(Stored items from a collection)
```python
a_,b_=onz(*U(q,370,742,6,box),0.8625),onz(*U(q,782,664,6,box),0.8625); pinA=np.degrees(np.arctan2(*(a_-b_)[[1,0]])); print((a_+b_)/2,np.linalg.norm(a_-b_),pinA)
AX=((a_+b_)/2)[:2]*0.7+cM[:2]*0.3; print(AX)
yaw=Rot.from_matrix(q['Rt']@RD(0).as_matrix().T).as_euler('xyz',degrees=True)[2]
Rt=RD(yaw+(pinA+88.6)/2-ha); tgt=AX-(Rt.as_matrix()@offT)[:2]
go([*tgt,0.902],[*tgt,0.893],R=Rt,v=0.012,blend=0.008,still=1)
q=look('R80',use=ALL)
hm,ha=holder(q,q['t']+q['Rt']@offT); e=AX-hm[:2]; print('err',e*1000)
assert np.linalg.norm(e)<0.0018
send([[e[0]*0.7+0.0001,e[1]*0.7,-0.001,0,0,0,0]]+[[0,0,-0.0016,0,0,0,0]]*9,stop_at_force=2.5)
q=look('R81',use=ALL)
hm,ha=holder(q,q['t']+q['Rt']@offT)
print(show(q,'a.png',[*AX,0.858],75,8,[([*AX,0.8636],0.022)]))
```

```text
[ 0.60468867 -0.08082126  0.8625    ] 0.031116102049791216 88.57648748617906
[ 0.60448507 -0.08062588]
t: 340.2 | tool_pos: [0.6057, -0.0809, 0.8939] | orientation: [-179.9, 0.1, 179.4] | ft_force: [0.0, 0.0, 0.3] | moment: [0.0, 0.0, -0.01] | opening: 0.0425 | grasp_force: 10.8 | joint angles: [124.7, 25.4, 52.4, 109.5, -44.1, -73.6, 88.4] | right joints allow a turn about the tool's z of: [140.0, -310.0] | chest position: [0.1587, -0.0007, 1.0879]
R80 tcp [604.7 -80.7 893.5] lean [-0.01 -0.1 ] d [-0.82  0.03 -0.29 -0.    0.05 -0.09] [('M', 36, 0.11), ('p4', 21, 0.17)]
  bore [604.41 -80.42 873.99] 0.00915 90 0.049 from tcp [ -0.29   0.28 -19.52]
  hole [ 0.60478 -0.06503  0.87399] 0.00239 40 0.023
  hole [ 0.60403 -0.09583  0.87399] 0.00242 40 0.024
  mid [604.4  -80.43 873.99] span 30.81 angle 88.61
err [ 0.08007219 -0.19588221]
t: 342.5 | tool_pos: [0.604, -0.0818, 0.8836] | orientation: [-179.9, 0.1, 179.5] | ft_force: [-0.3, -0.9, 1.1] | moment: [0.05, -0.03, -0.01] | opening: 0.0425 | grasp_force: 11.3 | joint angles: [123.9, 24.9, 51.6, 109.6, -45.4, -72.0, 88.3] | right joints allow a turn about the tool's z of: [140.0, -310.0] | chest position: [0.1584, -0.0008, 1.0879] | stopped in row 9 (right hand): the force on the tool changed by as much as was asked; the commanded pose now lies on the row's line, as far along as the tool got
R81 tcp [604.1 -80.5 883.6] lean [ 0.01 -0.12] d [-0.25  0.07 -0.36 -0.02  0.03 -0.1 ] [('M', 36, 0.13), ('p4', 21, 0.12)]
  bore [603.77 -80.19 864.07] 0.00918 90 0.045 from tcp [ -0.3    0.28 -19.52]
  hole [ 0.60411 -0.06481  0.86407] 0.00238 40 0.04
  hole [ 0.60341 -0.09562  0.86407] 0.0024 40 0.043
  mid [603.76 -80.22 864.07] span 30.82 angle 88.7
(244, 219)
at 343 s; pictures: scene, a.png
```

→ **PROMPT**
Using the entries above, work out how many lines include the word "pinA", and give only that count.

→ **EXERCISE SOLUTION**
2